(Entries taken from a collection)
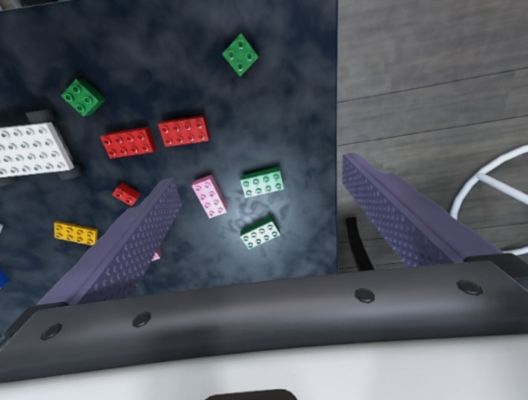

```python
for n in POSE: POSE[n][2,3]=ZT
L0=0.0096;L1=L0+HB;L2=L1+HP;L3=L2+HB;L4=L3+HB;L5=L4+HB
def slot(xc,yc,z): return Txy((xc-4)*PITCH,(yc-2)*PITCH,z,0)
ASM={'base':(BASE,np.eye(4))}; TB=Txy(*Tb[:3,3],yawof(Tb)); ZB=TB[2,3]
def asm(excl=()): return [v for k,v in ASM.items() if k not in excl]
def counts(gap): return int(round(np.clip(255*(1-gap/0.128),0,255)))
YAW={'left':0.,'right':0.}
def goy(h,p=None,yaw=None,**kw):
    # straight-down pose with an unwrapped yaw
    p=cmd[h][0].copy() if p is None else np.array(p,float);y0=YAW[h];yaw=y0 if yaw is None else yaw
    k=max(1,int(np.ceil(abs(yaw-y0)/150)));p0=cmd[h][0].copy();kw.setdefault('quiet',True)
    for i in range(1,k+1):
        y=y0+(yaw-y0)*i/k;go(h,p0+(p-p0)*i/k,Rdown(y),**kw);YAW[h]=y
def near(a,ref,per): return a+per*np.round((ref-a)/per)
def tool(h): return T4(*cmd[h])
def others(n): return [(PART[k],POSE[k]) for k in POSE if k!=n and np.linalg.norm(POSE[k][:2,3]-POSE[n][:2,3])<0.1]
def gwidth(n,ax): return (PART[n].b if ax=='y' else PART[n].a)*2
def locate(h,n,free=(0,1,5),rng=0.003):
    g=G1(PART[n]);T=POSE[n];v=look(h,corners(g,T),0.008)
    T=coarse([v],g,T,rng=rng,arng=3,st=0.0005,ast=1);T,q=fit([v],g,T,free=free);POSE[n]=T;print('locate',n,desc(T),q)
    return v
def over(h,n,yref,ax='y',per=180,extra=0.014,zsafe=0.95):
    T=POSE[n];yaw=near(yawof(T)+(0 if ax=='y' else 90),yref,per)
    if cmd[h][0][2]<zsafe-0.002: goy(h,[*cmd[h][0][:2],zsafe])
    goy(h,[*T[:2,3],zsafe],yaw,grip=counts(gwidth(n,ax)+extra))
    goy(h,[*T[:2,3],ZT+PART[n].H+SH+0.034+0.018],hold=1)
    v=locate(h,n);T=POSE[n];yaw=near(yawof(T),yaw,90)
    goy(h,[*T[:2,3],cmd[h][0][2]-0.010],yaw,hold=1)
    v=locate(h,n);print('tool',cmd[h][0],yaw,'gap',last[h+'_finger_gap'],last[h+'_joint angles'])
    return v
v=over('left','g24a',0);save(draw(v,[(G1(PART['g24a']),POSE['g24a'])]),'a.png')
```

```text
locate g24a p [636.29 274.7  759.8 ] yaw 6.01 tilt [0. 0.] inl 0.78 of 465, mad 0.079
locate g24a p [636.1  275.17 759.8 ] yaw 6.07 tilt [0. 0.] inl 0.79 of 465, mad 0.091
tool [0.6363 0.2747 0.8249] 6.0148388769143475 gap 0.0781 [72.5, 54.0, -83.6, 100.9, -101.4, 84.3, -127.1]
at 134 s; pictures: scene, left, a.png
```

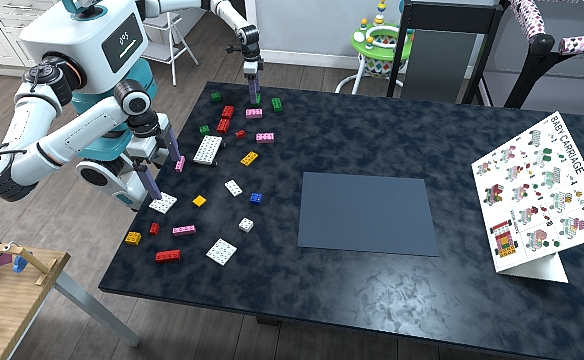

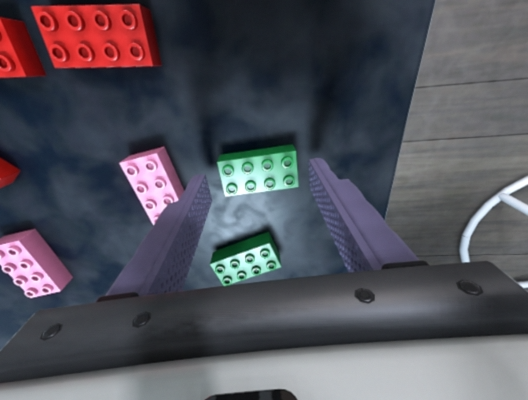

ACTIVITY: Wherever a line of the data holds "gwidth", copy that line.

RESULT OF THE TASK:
def gwidth(n,ax): return (PART[n].b if ax=='y' else PART[n].a)*2
    goy(h,[*T[:2,3],zsafe],yaw,grip=counts(gwidth(n,ax)+extra))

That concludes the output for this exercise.